Indeed, data revealed on Thursday showed the US consumer prices index (CPI) increased to 7.5% in January, the highest it has been since mid-1982.
Inflation is bad sign for tech companies and other high-growth stocks as rampant inflation should lead to rising interest rates. This would then impact valuations, as tech stocks are usually priced against their future earnings. Any increase in the interest rate, which is used as the base assumption, would reduce the emphasis put on these future earnings.
Put simply if a company grows at 5% per year, but interest rates rise from 0% to 3%, the relative value of these future earnings has dropped from 5 percentage points to 2 percentage points.
Sandra Holdsworth, head of rates UK at Aegon Asset Management, said that speculation regarding the outcome of the next Federal Open Monetary Committee will now “run rife”, with markets pricing in as many as four rate rises this year already.

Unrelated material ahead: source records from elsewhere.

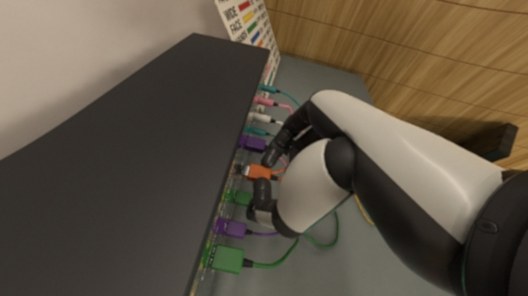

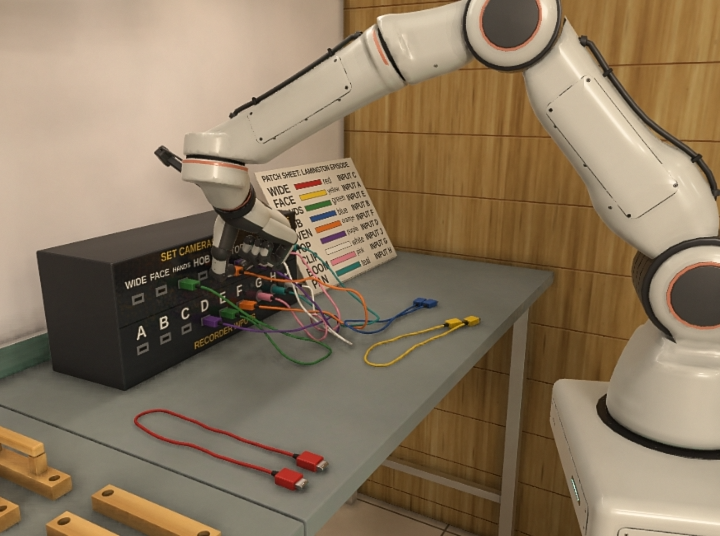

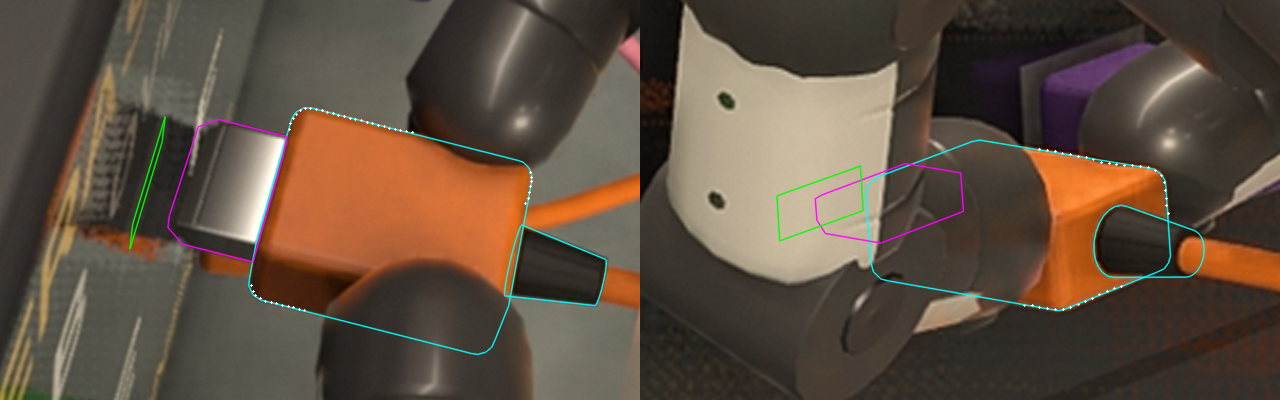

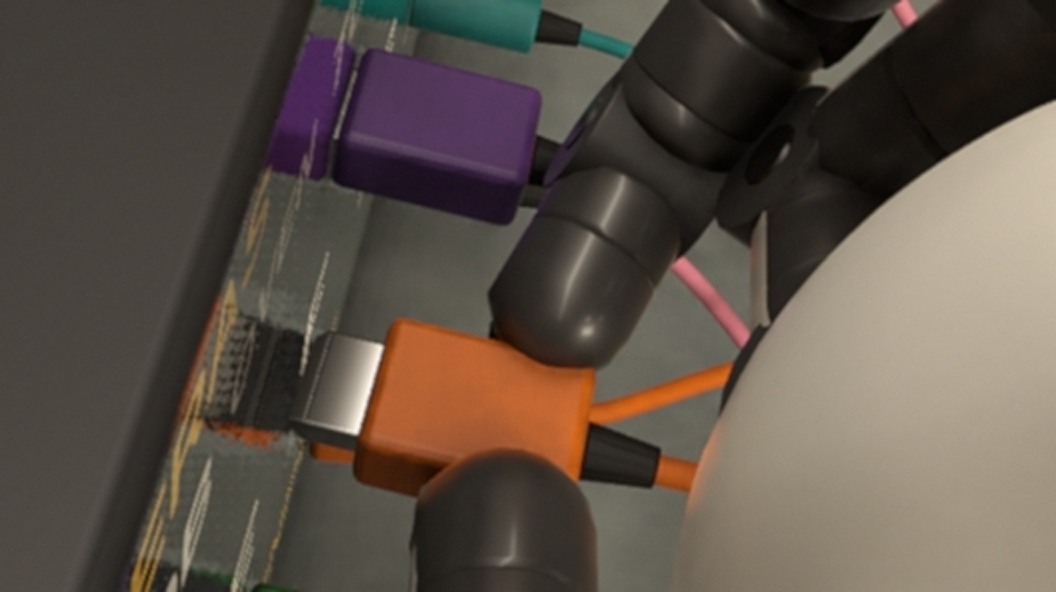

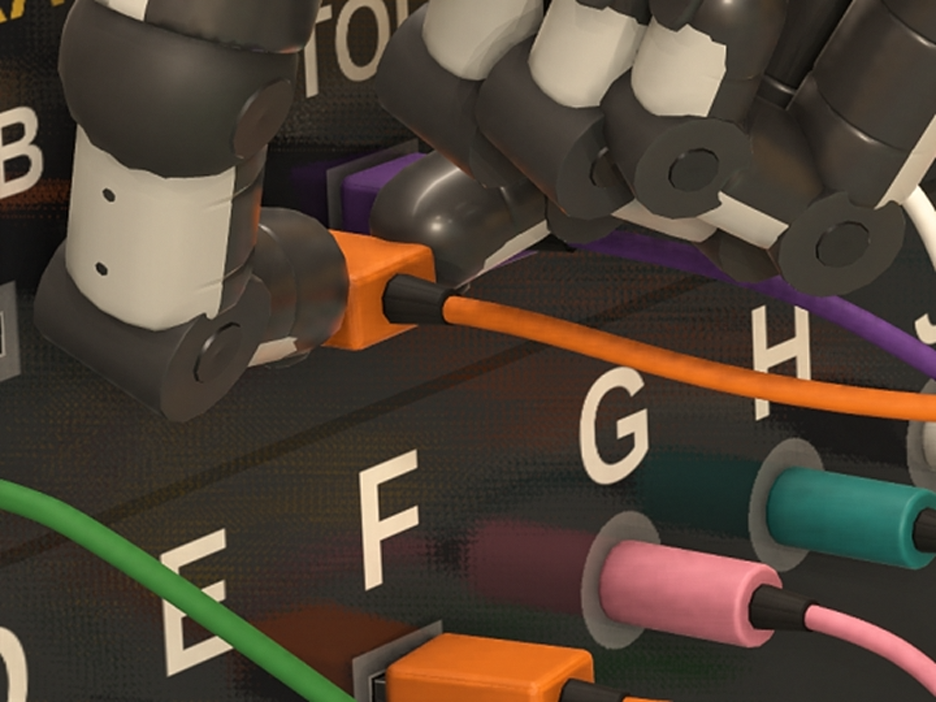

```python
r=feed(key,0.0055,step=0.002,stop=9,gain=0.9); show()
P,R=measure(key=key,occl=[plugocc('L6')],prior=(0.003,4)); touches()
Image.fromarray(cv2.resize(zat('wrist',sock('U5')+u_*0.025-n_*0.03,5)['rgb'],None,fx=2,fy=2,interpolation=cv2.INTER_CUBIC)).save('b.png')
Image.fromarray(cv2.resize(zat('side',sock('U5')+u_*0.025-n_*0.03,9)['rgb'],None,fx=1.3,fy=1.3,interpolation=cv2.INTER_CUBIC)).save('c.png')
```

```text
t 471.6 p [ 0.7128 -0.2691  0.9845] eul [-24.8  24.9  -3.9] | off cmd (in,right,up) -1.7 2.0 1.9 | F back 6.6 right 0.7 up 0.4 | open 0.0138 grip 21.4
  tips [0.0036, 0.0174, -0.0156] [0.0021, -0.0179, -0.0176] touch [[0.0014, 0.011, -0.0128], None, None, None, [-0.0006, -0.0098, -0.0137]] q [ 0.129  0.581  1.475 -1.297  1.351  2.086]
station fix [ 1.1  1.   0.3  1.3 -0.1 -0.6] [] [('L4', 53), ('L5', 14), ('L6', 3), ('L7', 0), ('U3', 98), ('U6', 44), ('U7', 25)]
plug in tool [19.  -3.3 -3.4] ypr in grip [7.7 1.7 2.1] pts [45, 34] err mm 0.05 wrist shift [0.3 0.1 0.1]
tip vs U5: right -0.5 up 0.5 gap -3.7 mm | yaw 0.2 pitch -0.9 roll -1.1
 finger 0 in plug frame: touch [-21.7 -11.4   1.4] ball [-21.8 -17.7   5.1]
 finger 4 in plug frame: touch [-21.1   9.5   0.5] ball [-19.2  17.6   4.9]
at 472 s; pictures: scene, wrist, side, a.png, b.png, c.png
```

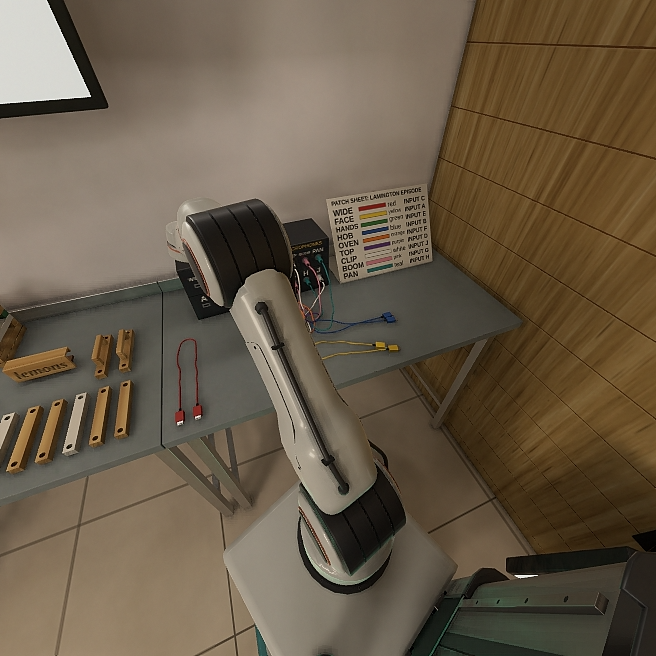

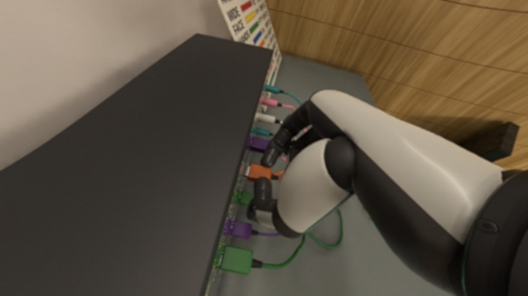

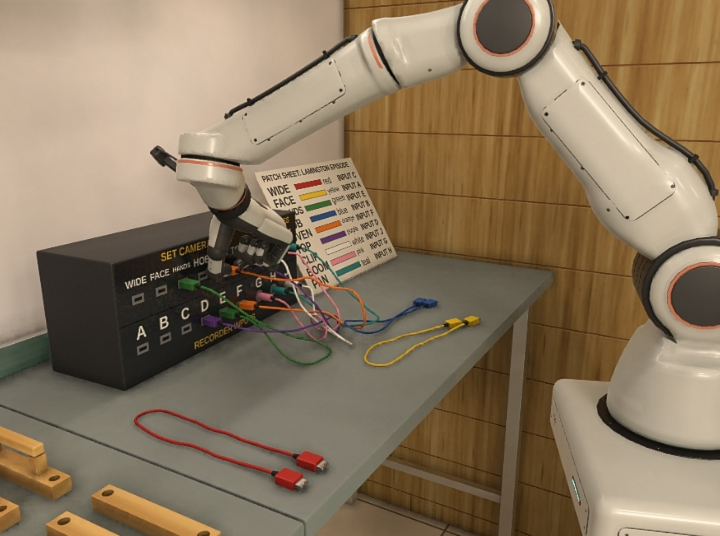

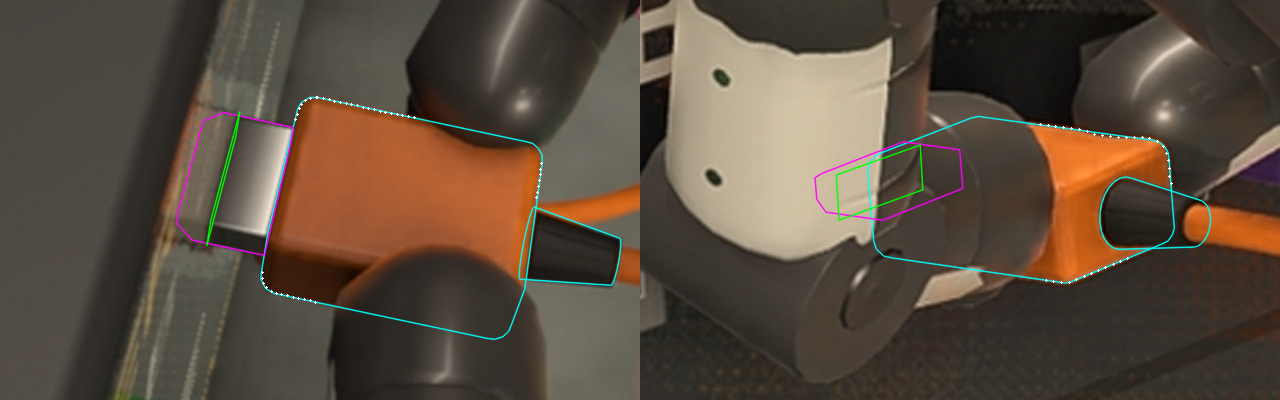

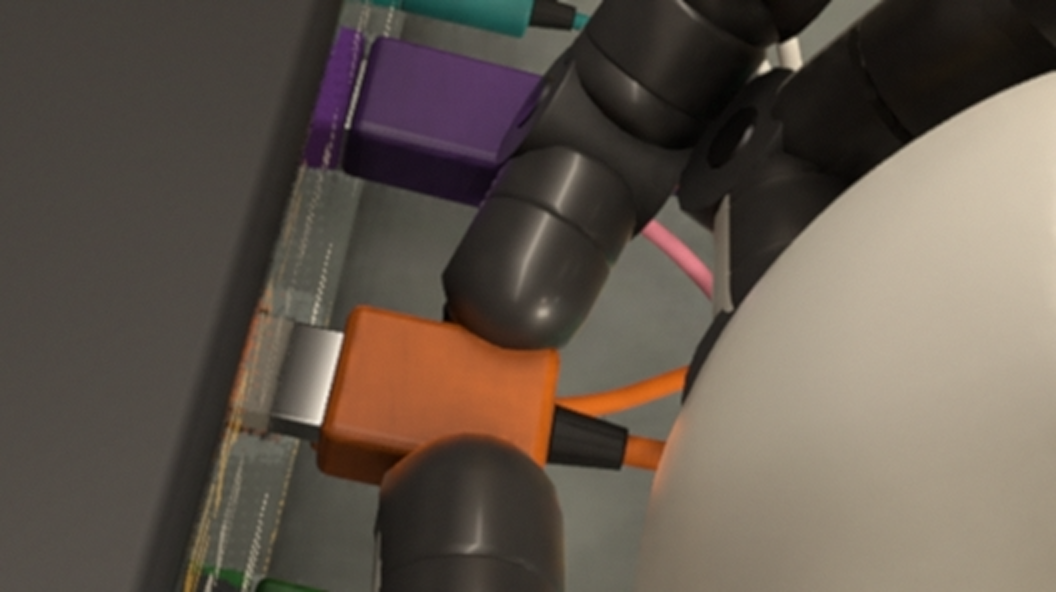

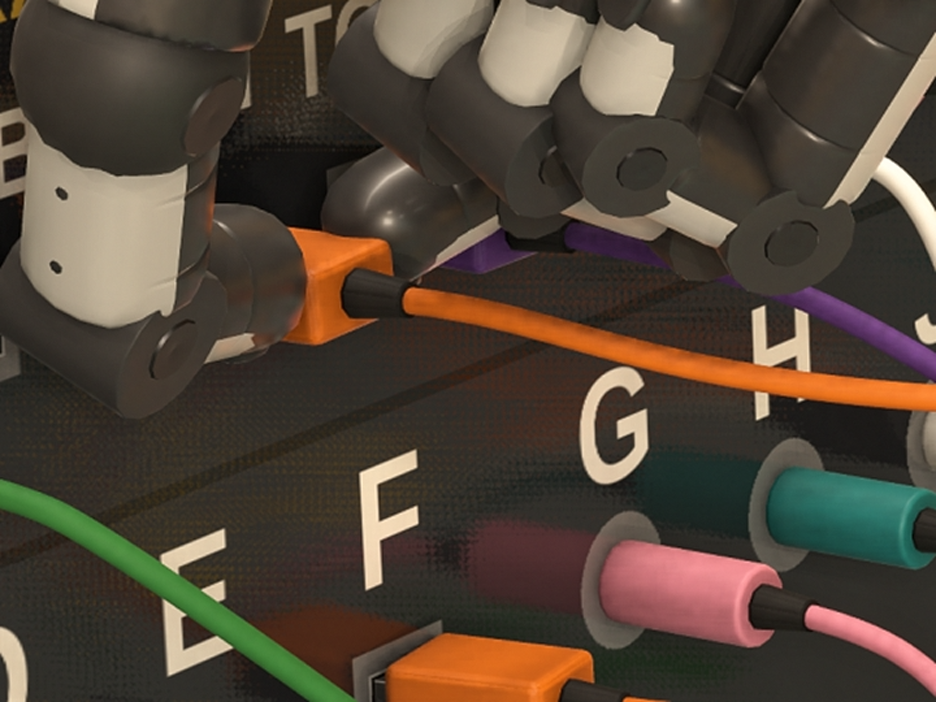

“With inflation at these levels and still not expected to have peaked, it’s hard to argue whether 25 basis points, 50 basis points or even more is the right response from the central bank,” she said.
Yet there are reasons to be optimistic too. Some technology stocks have been so badly hit that they border on cheap. Netflix, for example, is down more than 30% this year alone.
For those that can’t tolerate the risk, there are also tech companies that have weathered the storm. Apple and Alphabet or example have lost less than 4% each this year at a time when tech stocks have tumbled.
Stock pickers told Trustnet that all of these stocks could be good investments going forward, regardless of the macroeconomic environment.
Meanwhile, despite the tough environment, Baillie Gifford announced this week that it was doubling down on private companies.
The firm, which is synonymous with growth investing, has increased the amount its trusts can hold in private companies over recent months, essentially taking on more risk in the expectation that these conditions will not last forever.
Not everyone agreed however. Earlier this week Eve Maddock-Jones spoke to experts about the oil majors after encouraging results from both BP and Shell.
Highlights include IG’s Chris Beauchamp using the phrase “from famine to feast” and Fairview Investing’s co-founder Ben Yearsley asking and answering his own question: “Should you be investing in oil when the world is trying to decarbonise? The simple answer is yes.”
Maddock-Jones also explored the other sectors that should do well in the current inflationary environment, including financials, miners and infrastructure specialists.
All of these can provide protection from rising prices and should prosper if tech continues to stumble – something that may look like a forgone conclusion, but is by no means guaranteed.